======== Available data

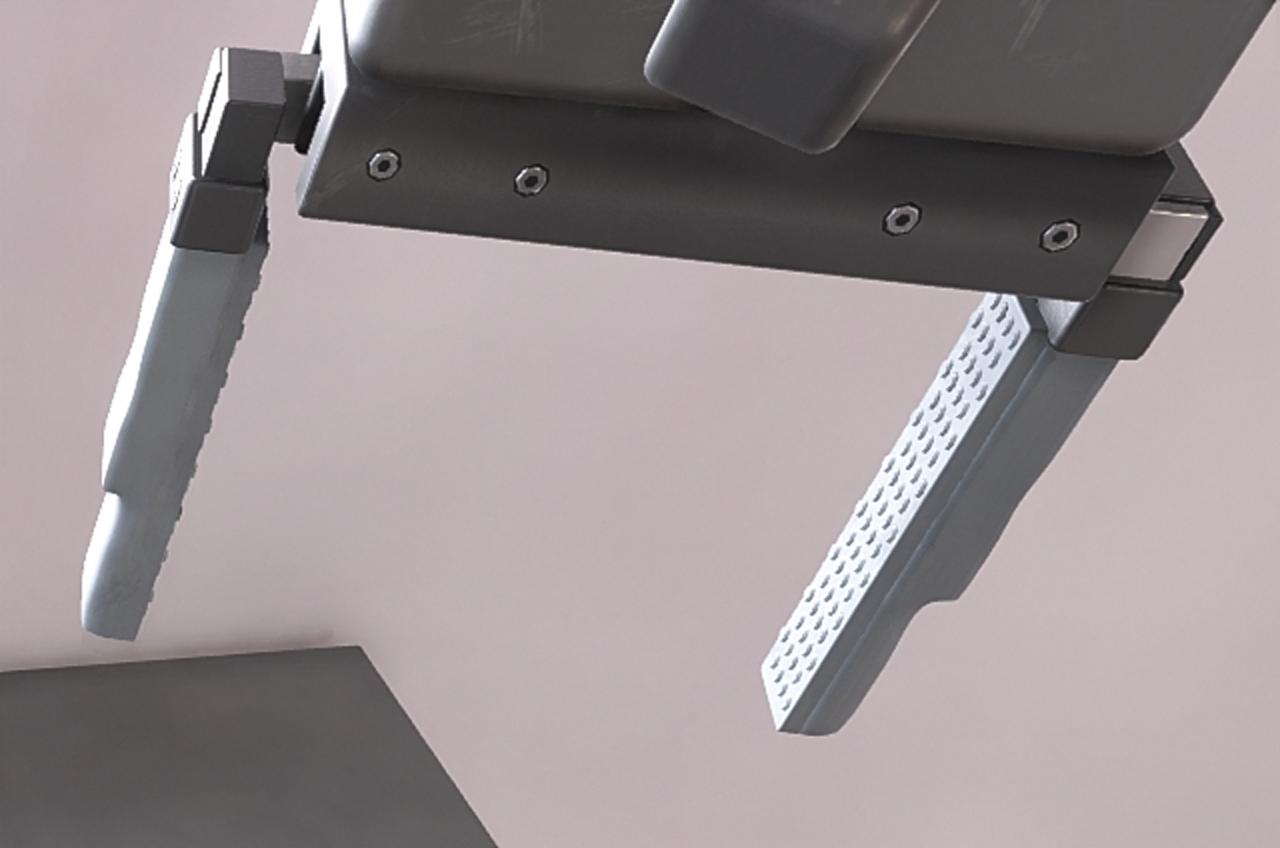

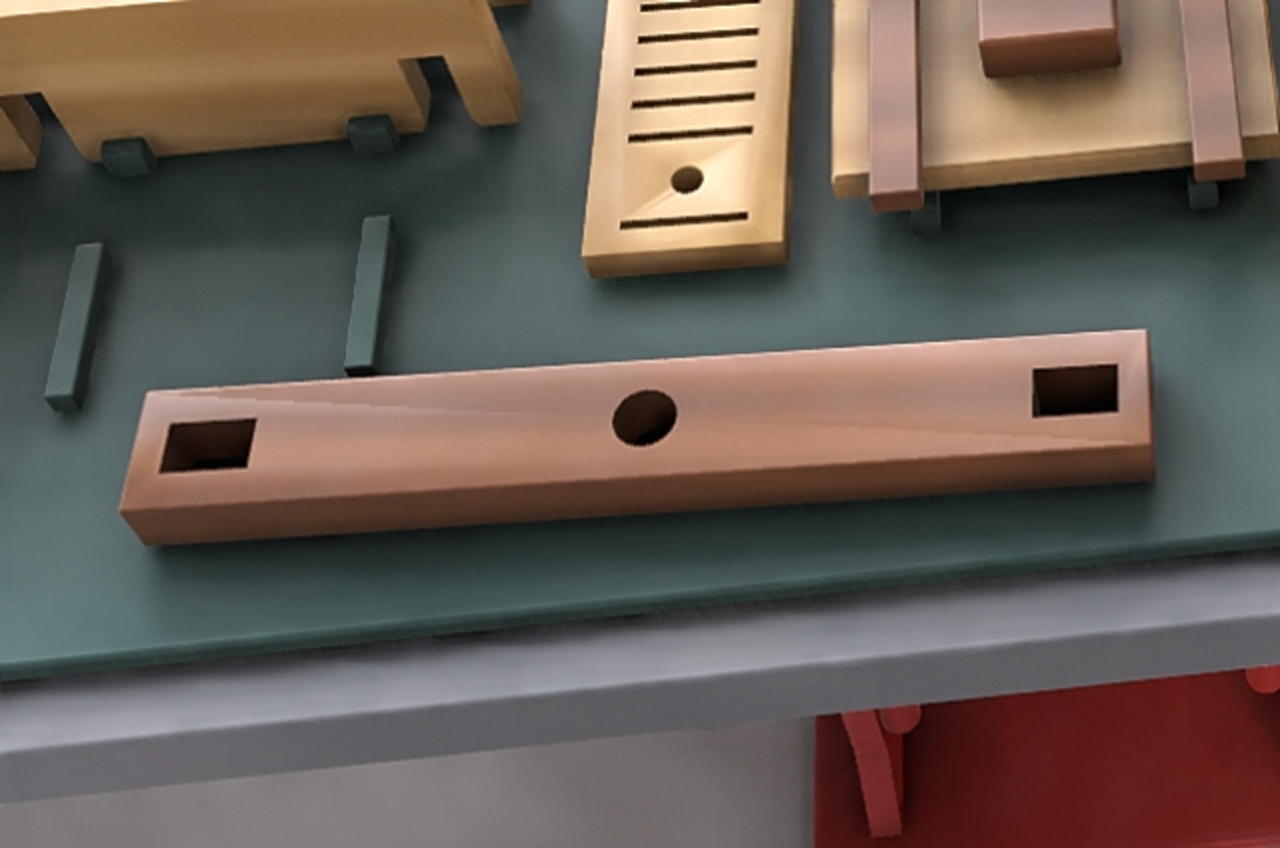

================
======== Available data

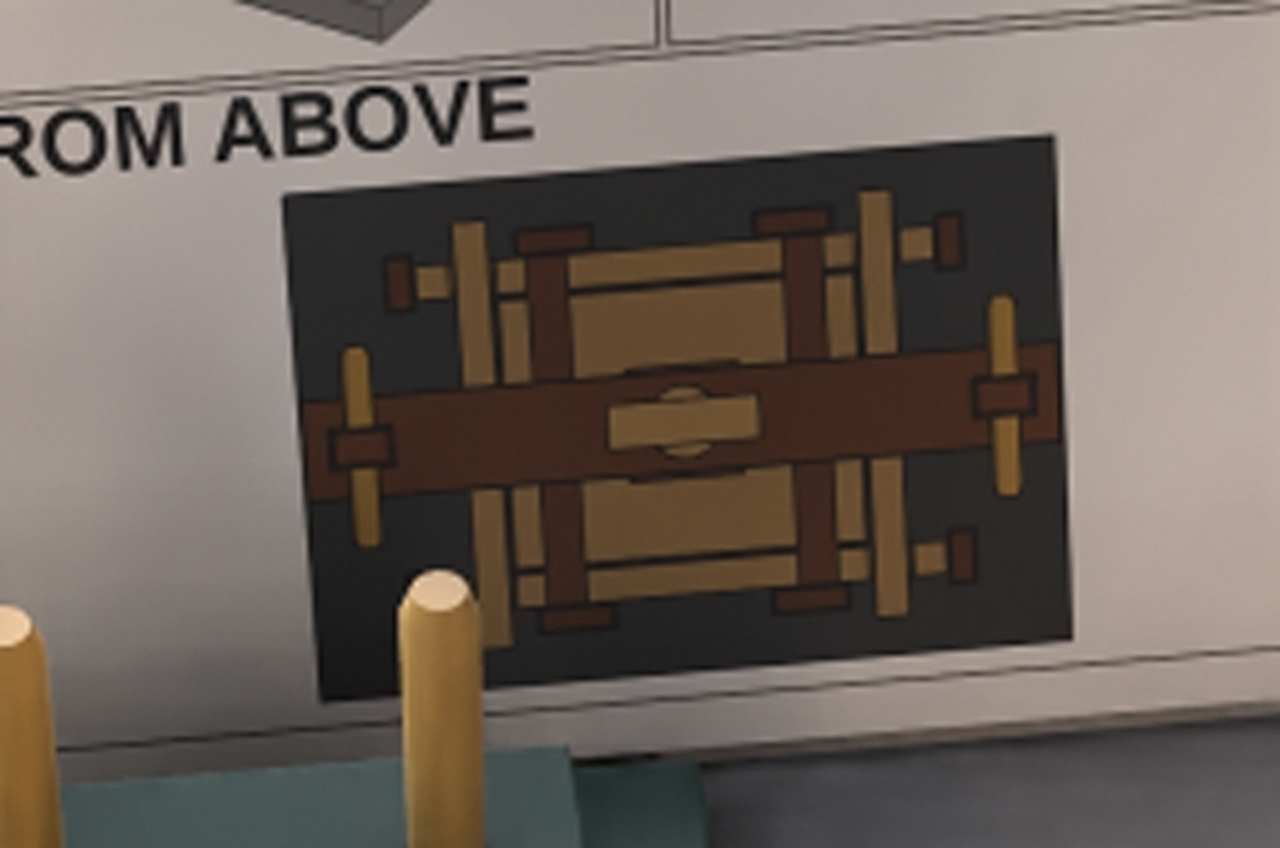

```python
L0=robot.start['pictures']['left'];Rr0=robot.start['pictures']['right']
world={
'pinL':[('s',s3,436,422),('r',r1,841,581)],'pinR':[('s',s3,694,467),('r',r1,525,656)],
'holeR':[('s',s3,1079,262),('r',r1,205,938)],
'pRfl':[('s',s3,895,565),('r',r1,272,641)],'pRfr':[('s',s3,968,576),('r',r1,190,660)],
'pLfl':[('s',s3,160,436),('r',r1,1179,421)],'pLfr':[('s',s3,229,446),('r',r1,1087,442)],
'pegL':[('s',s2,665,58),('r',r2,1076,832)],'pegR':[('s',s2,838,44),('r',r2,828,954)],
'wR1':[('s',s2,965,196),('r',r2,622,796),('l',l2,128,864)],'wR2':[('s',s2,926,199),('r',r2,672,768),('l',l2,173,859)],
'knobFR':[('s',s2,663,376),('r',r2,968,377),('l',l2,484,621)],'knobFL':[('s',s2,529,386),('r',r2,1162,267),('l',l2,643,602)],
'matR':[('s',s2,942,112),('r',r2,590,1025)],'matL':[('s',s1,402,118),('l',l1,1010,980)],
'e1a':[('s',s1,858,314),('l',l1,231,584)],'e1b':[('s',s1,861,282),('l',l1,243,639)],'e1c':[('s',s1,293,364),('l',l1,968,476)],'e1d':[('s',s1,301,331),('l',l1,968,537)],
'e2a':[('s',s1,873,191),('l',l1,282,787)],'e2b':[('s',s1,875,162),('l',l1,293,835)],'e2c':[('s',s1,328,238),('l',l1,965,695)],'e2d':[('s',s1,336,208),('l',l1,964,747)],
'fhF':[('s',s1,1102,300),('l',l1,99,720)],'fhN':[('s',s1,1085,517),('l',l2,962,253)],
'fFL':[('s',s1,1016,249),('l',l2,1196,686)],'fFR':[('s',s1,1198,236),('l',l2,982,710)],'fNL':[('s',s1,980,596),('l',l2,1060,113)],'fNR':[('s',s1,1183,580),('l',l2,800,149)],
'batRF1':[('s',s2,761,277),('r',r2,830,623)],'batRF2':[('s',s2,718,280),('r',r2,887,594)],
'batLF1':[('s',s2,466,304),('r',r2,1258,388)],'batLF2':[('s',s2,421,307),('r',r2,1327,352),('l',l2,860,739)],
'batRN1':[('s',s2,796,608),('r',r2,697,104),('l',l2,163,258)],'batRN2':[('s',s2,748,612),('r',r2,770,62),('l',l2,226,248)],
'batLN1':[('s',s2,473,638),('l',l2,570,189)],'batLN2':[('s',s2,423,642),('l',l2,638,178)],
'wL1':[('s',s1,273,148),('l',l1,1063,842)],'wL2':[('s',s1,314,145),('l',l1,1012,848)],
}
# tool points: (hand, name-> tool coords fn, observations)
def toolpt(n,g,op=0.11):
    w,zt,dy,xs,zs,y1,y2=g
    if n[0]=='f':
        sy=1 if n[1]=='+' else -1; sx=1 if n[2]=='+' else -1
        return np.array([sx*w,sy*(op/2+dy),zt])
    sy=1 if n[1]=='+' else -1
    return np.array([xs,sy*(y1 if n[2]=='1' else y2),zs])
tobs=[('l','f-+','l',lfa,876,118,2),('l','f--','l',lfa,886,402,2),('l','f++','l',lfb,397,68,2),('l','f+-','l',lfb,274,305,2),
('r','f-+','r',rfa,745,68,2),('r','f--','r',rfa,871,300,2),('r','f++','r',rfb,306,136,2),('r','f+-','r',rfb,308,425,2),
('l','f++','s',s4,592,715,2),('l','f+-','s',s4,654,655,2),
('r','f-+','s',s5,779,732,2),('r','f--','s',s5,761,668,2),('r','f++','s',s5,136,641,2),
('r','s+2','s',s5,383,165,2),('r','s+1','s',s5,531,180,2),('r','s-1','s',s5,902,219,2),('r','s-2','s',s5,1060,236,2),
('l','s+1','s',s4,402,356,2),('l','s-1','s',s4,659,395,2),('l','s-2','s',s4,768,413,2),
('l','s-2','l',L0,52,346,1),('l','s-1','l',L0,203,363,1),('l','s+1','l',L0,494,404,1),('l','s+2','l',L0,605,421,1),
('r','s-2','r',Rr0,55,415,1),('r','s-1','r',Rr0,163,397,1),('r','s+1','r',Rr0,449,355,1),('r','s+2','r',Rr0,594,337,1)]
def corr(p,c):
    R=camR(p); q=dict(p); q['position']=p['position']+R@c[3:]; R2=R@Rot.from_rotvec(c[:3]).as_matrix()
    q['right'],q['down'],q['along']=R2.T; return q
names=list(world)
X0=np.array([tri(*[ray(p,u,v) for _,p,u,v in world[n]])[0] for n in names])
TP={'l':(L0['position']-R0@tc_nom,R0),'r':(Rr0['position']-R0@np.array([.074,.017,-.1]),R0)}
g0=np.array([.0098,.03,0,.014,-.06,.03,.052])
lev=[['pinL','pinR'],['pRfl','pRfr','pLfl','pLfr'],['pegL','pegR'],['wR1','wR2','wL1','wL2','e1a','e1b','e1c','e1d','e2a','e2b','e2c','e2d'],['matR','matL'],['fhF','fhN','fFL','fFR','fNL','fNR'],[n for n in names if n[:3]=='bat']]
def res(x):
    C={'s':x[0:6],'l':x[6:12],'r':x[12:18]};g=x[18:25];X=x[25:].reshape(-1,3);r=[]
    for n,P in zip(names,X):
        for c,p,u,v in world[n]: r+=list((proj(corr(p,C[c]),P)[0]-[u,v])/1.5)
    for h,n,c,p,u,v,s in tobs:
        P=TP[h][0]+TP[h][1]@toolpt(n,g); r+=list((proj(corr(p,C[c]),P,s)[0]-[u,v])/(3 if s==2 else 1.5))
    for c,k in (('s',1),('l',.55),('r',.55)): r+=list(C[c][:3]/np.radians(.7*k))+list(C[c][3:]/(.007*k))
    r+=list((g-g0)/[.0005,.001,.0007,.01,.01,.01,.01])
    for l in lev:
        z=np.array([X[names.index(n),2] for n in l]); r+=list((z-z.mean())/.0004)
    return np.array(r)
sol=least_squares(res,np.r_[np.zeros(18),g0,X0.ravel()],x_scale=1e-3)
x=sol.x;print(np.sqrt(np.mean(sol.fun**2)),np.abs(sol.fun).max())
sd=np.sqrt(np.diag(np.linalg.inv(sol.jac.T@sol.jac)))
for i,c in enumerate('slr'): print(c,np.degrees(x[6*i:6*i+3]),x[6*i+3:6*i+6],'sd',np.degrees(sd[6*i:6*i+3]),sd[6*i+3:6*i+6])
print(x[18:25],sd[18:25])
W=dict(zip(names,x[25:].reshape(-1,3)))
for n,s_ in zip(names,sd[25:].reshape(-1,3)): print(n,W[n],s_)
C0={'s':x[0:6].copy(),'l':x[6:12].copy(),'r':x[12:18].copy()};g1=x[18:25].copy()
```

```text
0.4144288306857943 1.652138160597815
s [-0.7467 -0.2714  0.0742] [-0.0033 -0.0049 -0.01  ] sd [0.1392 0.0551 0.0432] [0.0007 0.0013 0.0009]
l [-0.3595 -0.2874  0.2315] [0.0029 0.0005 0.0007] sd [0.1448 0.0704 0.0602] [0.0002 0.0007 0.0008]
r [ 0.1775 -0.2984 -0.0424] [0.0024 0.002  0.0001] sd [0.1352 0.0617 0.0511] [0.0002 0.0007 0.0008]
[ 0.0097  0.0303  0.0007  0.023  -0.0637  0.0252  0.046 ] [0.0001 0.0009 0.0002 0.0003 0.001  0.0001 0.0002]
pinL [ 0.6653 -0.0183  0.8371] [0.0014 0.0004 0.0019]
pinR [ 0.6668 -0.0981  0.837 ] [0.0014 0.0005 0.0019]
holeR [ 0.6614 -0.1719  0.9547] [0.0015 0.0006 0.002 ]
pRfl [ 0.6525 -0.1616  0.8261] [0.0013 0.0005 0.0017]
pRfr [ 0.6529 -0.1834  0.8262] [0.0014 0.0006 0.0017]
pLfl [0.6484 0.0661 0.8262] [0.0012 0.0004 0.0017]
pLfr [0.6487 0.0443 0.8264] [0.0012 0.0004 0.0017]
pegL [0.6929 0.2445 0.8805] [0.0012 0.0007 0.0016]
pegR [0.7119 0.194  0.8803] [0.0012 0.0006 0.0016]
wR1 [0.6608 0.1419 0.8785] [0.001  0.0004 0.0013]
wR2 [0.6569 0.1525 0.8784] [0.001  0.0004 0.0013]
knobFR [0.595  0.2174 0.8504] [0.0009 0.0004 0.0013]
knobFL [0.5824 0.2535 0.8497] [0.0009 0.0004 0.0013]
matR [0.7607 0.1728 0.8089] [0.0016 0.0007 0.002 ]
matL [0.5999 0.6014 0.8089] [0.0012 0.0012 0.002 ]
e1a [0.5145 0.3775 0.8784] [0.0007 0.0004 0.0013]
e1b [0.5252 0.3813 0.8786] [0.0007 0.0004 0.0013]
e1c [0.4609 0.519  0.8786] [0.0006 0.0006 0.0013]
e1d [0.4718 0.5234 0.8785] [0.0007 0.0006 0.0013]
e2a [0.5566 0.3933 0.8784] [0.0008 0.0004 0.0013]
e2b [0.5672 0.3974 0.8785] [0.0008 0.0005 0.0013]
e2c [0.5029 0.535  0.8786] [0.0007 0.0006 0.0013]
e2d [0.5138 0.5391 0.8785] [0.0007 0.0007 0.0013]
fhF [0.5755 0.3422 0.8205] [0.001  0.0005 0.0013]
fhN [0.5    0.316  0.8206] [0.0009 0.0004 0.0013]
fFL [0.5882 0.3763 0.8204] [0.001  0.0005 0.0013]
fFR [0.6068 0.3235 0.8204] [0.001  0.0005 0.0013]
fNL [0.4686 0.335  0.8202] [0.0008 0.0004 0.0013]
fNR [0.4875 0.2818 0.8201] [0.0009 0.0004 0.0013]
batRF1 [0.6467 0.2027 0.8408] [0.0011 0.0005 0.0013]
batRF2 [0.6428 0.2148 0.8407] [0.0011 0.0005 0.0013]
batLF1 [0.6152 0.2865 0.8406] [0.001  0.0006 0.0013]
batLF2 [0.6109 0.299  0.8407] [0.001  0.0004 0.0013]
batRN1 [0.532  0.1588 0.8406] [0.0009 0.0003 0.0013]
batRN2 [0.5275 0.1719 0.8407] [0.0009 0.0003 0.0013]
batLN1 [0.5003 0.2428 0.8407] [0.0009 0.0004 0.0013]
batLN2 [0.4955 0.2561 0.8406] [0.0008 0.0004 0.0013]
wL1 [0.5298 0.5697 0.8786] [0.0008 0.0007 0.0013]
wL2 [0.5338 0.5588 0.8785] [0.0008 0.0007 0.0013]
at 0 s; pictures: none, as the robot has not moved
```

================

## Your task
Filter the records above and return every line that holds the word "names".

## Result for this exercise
names=list(world)
X0=np.array([tri(*[ray(p,u,v) for _,p,u,v in world[n]])[0] for n in names])
lev=[['pinL','pinR'],['pRfl','pRfr','pLfl','pLfr'],['pegL','pegR'],['wR1','wR2','wL1','wL2','e1a','e1b','e1c','e1d','e2a','e2b','e2c','e2d'],['matR','matL'],['fhF','fhN','fFL','fFR','fNL','fNR'],[n for n in names if n[:3]=='bat']]
    for n,P in zip(names,X):
        z=np.array([X[names.index(n),2] for n in l]); r+=list((z-z.mean())/.0004)
W=dict(zip(names,x[25:].reshape(-1,3)))
for n,s_ in zip(names,sd[25:].reshape(-1,3)): print(n,W[n],s_)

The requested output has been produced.